Jaspreet Bhatia

jbhatia@cs.cmu.edu
4208 Wean Hall, Carnegie Mellon University

I am a fifth year Ph.D. student at the Institute for Software Research at Carnegie Mellon University. I am fortunate to be advised by Dr. Travis Breaux.

As a software engineering and privacy researcher, I aim to improve the design of trustworthy systems for privacy and the trust that users and regulators have in privacy-preserving systems.

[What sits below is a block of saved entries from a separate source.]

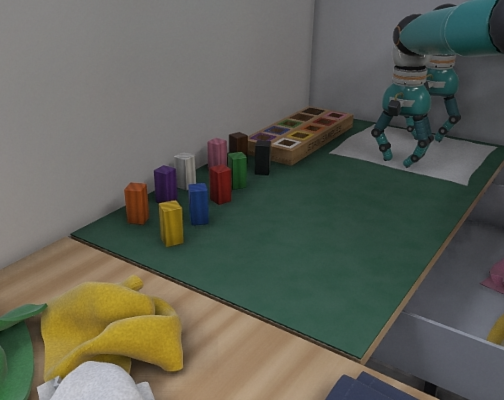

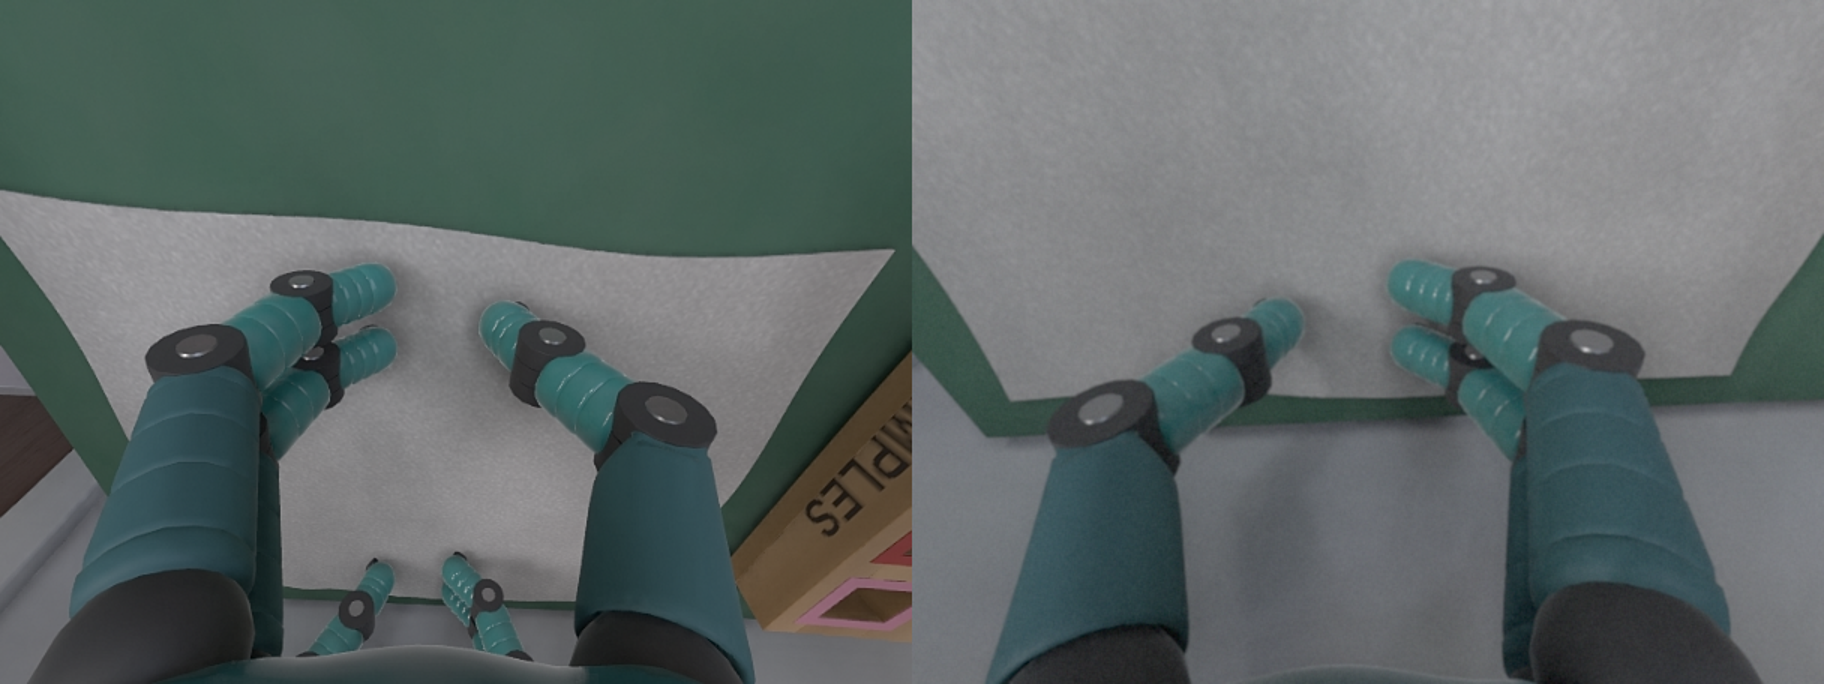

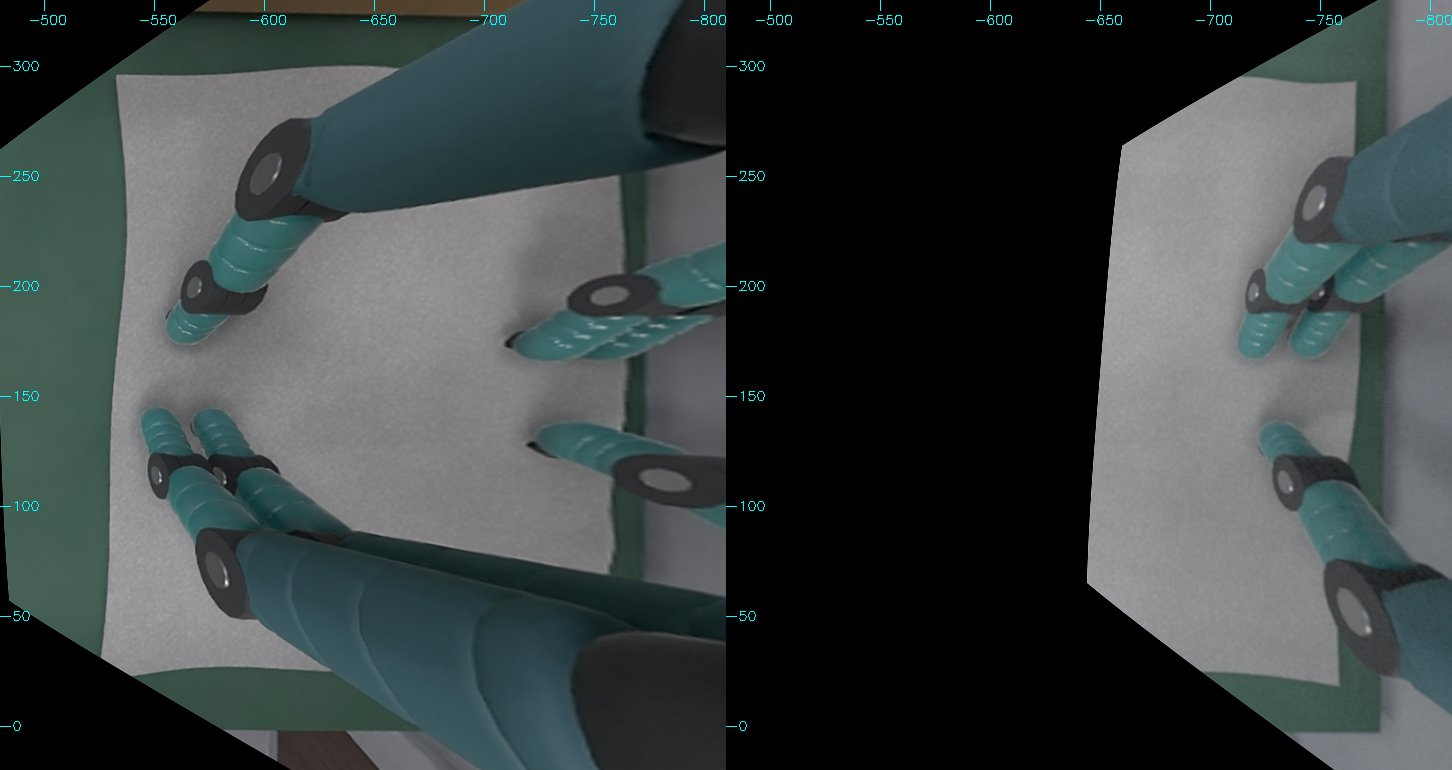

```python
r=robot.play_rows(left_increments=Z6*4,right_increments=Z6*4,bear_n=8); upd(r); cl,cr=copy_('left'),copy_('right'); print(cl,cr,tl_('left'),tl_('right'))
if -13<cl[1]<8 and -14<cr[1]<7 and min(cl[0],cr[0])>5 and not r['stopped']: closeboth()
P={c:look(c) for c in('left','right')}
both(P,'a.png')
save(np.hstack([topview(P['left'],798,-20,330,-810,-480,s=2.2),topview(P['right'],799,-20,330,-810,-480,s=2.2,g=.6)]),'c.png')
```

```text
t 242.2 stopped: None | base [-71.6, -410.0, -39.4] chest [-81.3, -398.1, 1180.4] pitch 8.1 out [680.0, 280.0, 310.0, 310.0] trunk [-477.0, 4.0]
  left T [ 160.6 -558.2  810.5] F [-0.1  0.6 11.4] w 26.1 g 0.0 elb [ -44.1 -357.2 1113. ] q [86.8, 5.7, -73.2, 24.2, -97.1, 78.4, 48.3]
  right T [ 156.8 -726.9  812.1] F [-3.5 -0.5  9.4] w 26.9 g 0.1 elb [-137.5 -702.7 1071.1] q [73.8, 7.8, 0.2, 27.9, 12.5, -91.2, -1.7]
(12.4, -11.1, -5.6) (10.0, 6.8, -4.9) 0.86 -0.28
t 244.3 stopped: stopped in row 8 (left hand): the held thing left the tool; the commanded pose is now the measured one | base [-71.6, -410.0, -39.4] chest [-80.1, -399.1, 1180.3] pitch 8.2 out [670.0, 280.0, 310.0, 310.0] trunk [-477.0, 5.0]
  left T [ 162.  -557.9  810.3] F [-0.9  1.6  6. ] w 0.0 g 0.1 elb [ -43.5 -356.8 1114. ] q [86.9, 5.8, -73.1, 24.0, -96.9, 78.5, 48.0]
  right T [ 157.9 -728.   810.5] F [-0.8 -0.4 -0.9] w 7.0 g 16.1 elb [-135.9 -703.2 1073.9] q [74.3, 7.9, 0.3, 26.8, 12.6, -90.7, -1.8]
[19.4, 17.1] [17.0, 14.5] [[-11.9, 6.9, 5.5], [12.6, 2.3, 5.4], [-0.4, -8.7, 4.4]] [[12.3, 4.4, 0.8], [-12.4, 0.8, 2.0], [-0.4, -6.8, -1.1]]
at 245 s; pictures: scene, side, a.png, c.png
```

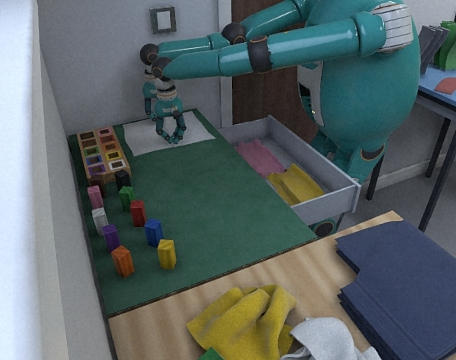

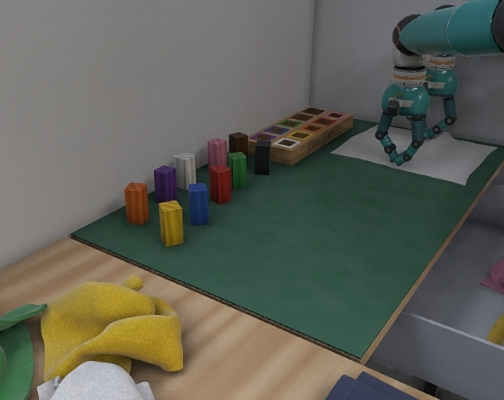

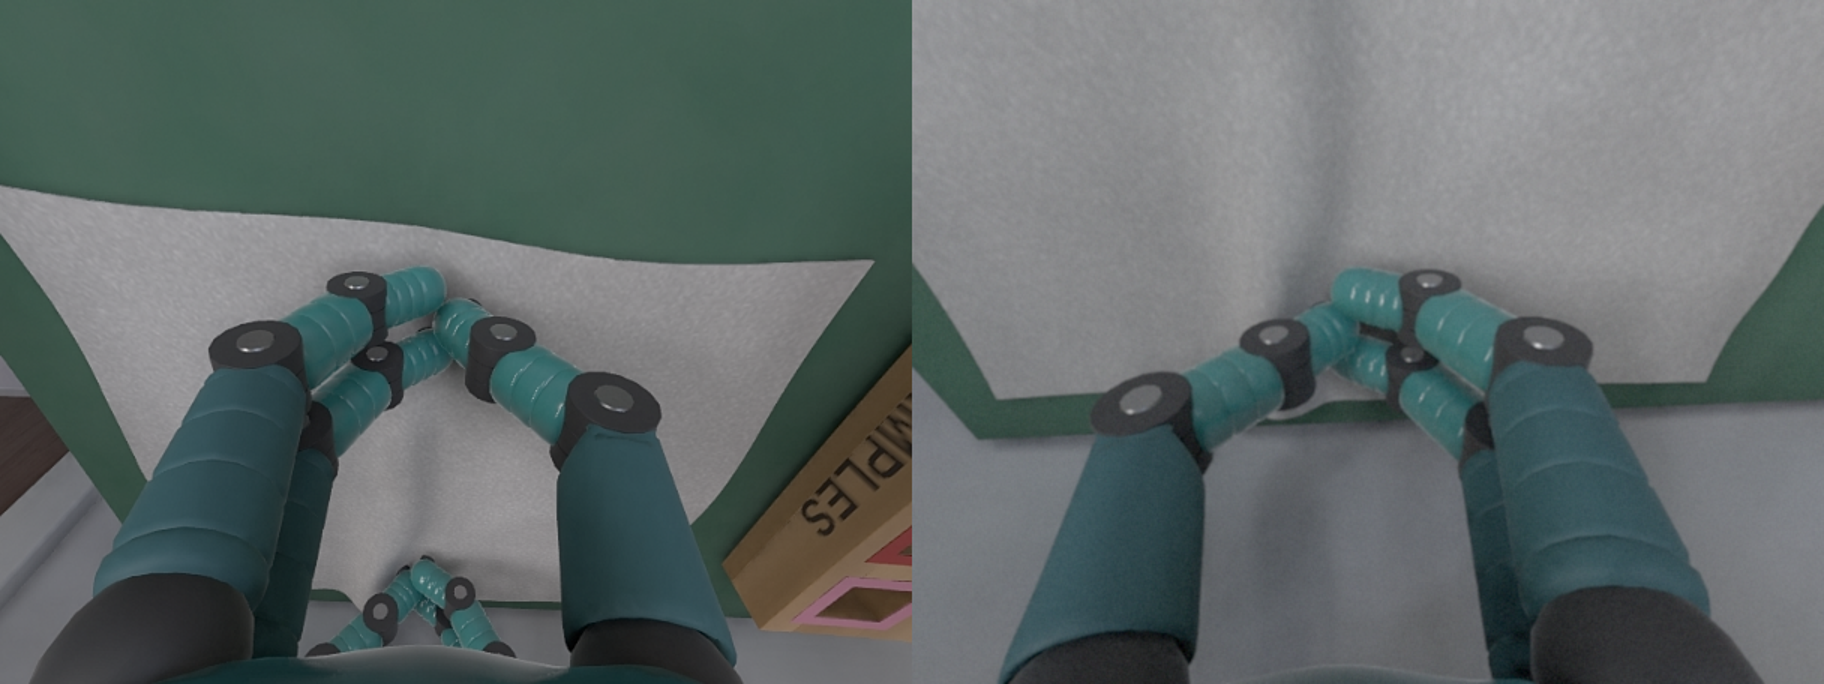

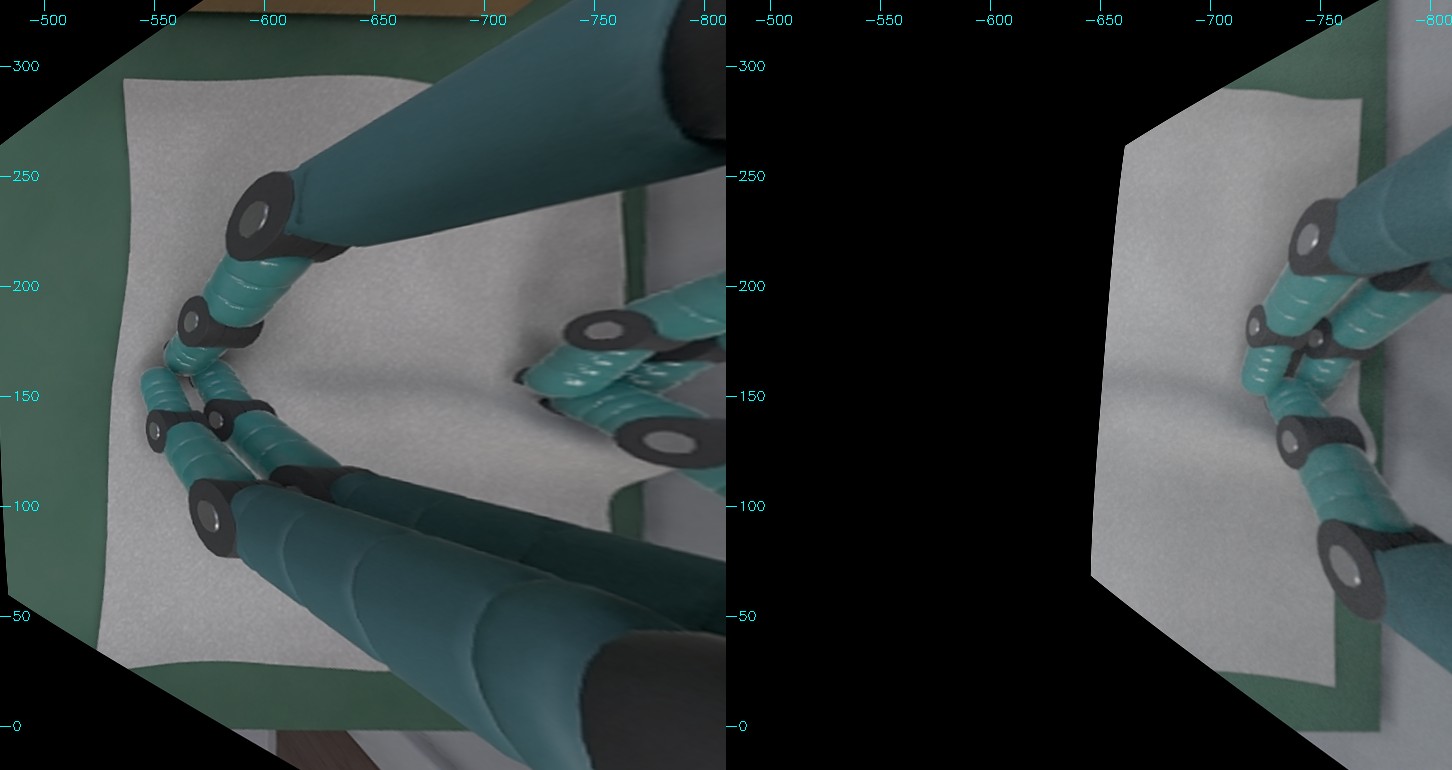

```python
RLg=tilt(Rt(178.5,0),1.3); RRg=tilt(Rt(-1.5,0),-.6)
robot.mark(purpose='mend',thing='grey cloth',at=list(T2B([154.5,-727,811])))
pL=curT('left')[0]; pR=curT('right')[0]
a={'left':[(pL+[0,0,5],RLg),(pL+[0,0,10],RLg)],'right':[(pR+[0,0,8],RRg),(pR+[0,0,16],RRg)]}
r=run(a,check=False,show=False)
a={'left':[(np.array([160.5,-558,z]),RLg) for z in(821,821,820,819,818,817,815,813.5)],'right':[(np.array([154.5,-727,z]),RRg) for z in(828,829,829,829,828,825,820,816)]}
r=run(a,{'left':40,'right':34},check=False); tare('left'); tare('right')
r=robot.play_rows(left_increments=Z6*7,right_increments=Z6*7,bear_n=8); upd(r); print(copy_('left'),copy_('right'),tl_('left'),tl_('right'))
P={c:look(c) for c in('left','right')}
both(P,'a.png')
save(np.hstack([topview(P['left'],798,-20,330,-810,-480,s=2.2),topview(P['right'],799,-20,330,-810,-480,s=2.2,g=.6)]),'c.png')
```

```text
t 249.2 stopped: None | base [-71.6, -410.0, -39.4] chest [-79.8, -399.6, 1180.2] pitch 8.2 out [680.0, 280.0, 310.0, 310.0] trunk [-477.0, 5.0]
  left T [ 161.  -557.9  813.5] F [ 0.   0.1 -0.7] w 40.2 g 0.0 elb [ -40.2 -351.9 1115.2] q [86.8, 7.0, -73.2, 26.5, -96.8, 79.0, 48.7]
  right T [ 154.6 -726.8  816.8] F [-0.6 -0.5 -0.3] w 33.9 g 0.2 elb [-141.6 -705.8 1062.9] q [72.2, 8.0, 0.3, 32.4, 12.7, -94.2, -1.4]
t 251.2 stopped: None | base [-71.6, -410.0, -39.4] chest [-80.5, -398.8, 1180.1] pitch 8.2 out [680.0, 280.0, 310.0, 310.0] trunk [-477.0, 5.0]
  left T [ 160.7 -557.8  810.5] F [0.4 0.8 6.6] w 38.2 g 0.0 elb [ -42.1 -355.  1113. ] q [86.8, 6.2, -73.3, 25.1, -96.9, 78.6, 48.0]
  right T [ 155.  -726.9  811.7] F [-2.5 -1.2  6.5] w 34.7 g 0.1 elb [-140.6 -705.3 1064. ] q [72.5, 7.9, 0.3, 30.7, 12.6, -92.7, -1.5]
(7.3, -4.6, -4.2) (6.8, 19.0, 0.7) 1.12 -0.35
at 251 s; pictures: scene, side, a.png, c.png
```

My research is motivated by the need to develop scalable systems to analyze privacy requirements for defects and to measure perceived privacy risk. My current research has three main themes: (a) developing techniques to automatically analyze privacy requirements (b) identifying and measuring ambiguity in privacy requirements, and (c) measuring how different factors affect privacy risk. I believe my research, in addition to developing solutions to real-world problems, aims to answer fundamental questions in natural language and human perception: how does ambiguity occur in natural language text? what are the semantic functions that predict ambiguity? and how can we measure user perceptions of risk?

News

7 Nov 2018 I am presenting our privacy risk work at NIST Cybersecurity Risk Management Conference 2018.
10 Aug 2018 I completed my summer internship at Target Data Science group.
1 Aug 2018 Our paper on empirical measurement of perceived privacy risk has been accepted to ACM Transactions of Computer-Human Interaction (TOCHI).
30 May 2018 Our paper on grounded analysis of semantic roles in privacy goals has been accepted to RE 2018 and has won a Distinguished Research Paper Award .
28 Feb 2018 I presented our privacy risk work at PrivacyCon 2018.
9 Nov 2017 I presented (and passed!) my thesis proposal titled Ambiguity in Privacy Policies and Perceived Privacy Risk on 9th November 2017 at Carnegie Mellon University.
6 Sep 2017 I presented our paper describing a case study of data purposes in privacy policies at RE 2017.
May 2017 Our papers on automated hypernymy extraction and on the case study on data purposes have been accepted to RE 2017.
Mar 2017 I am on the program committee for AIRE 2017 workshop. Please consider submitting a paper! .
Feb 2017 Our work on developing a framework for understanding and measuring privacy risk has been accepted for discussion at Privacy Law Scholars Conference 2017.
Dec 2016 Our TOSEM paper on extracting privacy goals using hybridized task re-composition framework has been invited for presentation at ICSE 2017.
16 Nov 2016 Our paper on ambiguity in privacy policies and its impact on regulations received an Honorable Mention for Privacy Papers for Policymakers (Press Release).
18 Oct 2016 Presented our work on perceived privacy risk at the C3E workshop at Georgia Institute of Technology, Atlanta.
16 Sep 2016 Our paper on vagueness and risk perception was nominated for best paper award at RE'16 in Beijing.
15 Sep 2016 I will be presenting our paper on vagueness and risk perception at RE 2016, in Beijing (China) on 15 September 2016.
Summer 2016 Mentored an (awesome!) undergraduate REU student, Morgan Evans. Developed a technique to automatically identify and extract information type hyponymy relationships in privacy policies.
21 Mar 2016 Our paper on extracting privacy goals using hybridized task re-composition framework has been accepted for publication to TOSEM journal first edition.
16 Oct 2015 Joel Reidenberg and I, presented our work on comparing privacy policy ambiguity and its impact on regulation at the Contracting over Privacy Workshop, at University of Chicago.
Aug 2015 Presented our paper on automatically extracting information types from crowsourced privacy policy annotations at RELAW workshop held at RE 2015, in Ottawa (Canada).